JAKARTA, Cobisnis.com – Ratusan mahasiswa bersama massa dari berbagai organisasi memadati area depan Kantor DPRD Kalimantan Timur (Kaltim), Samarinda, Selasa (21/4). Aksi ini diwarnai orasi dari sejumlah kelompok.
Selain itu, sebagian peserta aksi melumuri pagar gedung DPRD Kaltim dengan oli. Sementara itu, aparat kepolisian berjaga ketat dengan memasang kawat berduri di sekitar lokasi.
Selain itu, pengamanan juga diperketat di sekitar Kantor Gubernur Kaltim. Lokasi tersebut termasuk rumah jabatan gubernur yang berada beberapa kilometer dari titik aksi.

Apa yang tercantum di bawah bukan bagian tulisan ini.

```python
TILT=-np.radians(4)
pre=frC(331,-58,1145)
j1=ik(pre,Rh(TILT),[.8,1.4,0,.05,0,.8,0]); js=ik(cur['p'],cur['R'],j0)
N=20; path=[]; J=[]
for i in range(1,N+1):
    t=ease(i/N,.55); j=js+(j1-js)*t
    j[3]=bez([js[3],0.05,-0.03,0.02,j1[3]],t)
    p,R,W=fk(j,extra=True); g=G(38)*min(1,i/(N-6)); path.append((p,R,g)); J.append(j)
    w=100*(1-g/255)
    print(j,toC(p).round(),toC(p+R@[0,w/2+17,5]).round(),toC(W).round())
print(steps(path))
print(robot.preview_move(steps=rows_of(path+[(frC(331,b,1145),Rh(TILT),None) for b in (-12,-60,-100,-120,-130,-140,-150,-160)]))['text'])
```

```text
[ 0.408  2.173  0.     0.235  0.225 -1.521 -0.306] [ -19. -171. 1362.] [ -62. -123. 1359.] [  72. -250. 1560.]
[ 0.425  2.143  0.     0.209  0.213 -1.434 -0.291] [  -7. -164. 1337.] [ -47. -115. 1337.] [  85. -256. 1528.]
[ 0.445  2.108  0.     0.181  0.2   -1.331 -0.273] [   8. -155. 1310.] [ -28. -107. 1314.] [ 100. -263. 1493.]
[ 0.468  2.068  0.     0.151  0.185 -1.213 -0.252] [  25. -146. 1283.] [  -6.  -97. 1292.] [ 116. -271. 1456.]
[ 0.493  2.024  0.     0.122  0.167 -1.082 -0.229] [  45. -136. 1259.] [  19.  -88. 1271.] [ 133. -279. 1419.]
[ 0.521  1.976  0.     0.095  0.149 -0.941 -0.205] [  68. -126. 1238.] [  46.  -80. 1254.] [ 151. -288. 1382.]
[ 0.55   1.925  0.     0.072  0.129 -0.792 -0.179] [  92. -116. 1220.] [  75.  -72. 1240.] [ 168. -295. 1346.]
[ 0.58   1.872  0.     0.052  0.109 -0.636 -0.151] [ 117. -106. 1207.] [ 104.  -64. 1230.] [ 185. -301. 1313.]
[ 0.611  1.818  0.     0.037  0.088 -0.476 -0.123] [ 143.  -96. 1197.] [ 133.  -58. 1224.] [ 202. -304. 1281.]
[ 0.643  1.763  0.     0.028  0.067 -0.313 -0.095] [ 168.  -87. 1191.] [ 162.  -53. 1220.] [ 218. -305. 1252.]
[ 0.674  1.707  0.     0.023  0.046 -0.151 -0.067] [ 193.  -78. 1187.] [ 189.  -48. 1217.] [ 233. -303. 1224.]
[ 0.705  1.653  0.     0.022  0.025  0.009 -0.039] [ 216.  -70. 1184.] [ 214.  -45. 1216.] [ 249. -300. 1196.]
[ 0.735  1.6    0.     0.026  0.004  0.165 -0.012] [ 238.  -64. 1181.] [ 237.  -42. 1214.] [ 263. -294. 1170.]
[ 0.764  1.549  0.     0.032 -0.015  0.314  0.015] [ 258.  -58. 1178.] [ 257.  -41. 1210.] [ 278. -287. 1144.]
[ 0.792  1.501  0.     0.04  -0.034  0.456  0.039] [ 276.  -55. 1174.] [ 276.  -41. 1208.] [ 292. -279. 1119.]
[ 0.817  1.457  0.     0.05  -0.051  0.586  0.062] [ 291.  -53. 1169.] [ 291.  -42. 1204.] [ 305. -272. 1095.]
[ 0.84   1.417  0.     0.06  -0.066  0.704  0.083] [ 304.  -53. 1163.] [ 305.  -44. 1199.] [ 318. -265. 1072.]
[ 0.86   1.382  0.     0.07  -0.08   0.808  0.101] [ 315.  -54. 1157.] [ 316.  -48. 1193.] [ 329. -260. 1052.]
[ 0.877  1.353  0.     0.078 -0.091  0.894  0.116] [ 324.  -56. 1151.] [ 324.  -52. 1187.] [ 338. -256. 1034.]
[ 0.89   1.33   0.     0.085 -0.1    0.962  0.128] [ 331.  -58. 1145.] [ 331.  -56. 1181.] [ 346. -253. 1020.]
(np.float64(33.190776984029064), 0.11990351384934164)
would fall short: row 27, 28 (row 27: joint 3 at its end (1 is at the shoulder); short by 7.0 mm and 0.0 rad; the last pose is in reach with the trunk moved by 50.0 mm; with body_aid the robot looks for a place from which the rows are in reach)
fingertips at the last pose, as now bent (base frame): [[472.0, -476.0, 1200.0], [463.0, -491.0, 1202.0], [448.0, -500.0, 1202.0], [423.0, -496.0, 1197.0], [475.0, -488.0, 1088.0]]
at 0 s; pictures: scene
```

Kemudian, pihak kepolisian menyiapkan rekayasa lalu lintas di kawasan tersebut. Aksi juga direncanakan berlanjut ke Kantor Gubernur Kaltim pada siang hari.
Aksi dimulai dengan orasi dari Forum Peduli Penyandang dan Atlet Disabilitas. Mereka menyoroti isu bantuan sosial dan ketenagakerjaan. Selanjutnya, organisasi masyarakat Dayak Paser dari Penajam Paser Utara turut menyampaikan aspirasi.
Di lokasi, sejumlah mahasiswa terlihat memanjat papan reklame yang sebelumnya menampilkan foto pimpinan DPRD. Kemudian, poster tersebut diturunkan dan diganti dengan spanduk berisi tuntutan massa.
Terdapat tiga tuntutan utama yang disuarakan massa. Yakni audit kebijakan Pemerintah Provinsi Kaltim, pemberantasan praktik KKN, dan penguatan fungsi pengawasan DPRD.
Akhirnya, massa aksi terdiri dari berbagai elemen masyarakat. Mulai dari kelompok disabilitas, organisasi masyarakat, hingga mahasiswa yang memadati area depan gedung DPRD.